Bissell choked on his own reply, and grew red with anger. Suddenly, without exactly knowing how, the tables had been turned on him. Now, instead of being the mighty baron with the high hand, he was the seeker for help, and this despised sheepman held the trump cards.
Furthermore, Larkin's direct question was capable of a damaging reply. Bissell sought desperately for a means of escape from the trap in which he found himself.
"Do you mean, young feller, that you won't tell me about them rustlers?"
"That's about it. But I might on one condition."
"What's that?"
"That your cattlemen's association give the rest of my sheep undisturbed passage north across the range to Montana."
"By gosh!" yelled the cowman, beside himself, springing out of his chair and glaring at the other with clenched hands on his hips. "That's your game, is it? Yuh pull our teeth an' then offer us grub, eh? Why, tan my hide--" he gagged with wrath and stood speechless, a picture of impotent fury.
Larkin laughed quietly.
"The shoe's on the other foot, but it doesn't seem to feel any too good," he sneered. "Better be reasonable now, hadn't you?"
"Reasonable? Sure, I'll be reasonable!" cried the other vindictively, almost suffocated with his emotion. "Let me ask yuh something. Do you absolutely refuse to tell about them rustlers if I don't do as you want and let your sheep through?"
"Well, not exactly," replied Bud, grinning. "I'll tell you this: they're going to run off a hundred head or so of your stock yet this week for the railroad camps up the State. I think it's fair to give you warning beforehand."
"Darn you and your warning! What I want is the names and descriptions of them men. Will yuh give 'em to me?"
"No, not unless we can strike a bargain. You talk about right and justice. Now let's see a little of it," answered Larkin.
"All right, young feller, you've said your say. Now listen to me. I'm a deputy sheriff in this county"--he ripped open his vest and showed the badge pinned to the inside lining--"an' I hereby arrest yuh for bein' a party to them rustlers. Yer either a criminal or yuh ain't, accordin' to our notions out here, an' if yuh wun't help us catch yer friends there ain't nothin' more to be said. Now roll that into a cigarette an' eat it alive if yuh want to."
He glared defiantly down on Larkin, whose brows had drawn together as he went into executive session with himself.
In five seconds the situation between these men was once more reversed. It was not that Larkin had overreached himself; he simply had encountered a circumstance of which he was unaware. The possibility of Bissell being a deputy sheriff had never occurred to him, and now he sat balked and perplexed, balancing his chances on either hand.

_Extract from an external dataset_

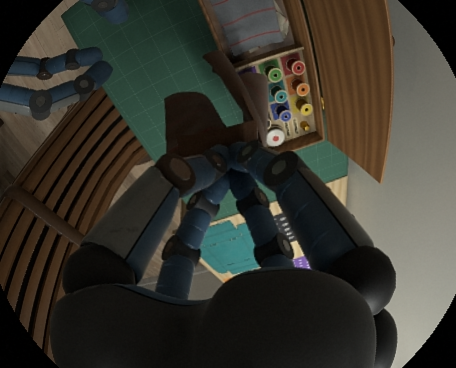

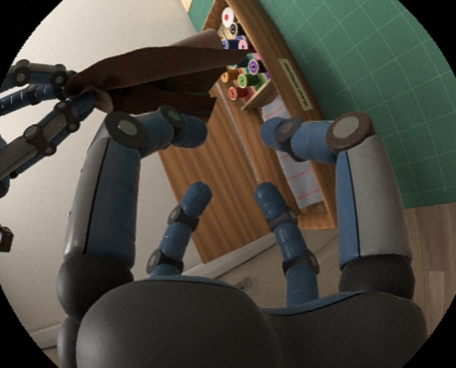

It was not in the man to yield supinely to this new danger. He could not even think of the possibility without shame. He was right, he told himself over and over again, and, listen as he would, he could detect no contradictory reply from the still, small voice we are all credited with possessing.

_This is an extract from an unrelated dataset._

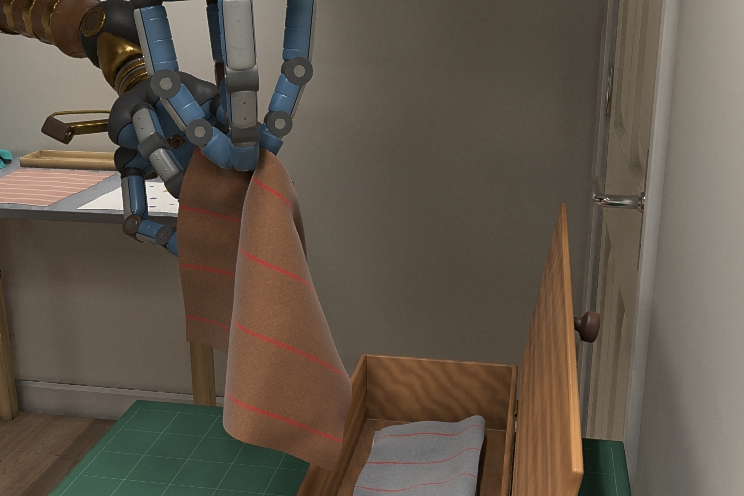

His mission in life was to get his sheep through. In that circumstance the rustlers were unexpected allies and he hoped they would put burs under the tails of every steer on the range and drive them to the Gulf of Mexico. Once his merinos and angoras were safe across the line Bud would gladly return and help round them up.
The idea that he, clipped, helpless, and harmless as he was, should now turn in and assist his despoilers to better their own fortunes was so maddening that he grinned with fury as he thought of it. No, the thing was impossible!
Bissell had not changed his menacing position during all of Bud Larkin's ponderings and was waiting patiently for some outbreak from his victim. But at last he could stand it no more.
"Well," he snarled, "say something! What's your answer?"
"That bargain goes as she stands," said Bud, after a moment's thought. "You help me and I'll help you. Otherwise you won't get a word out of me, and you can do whatever you like."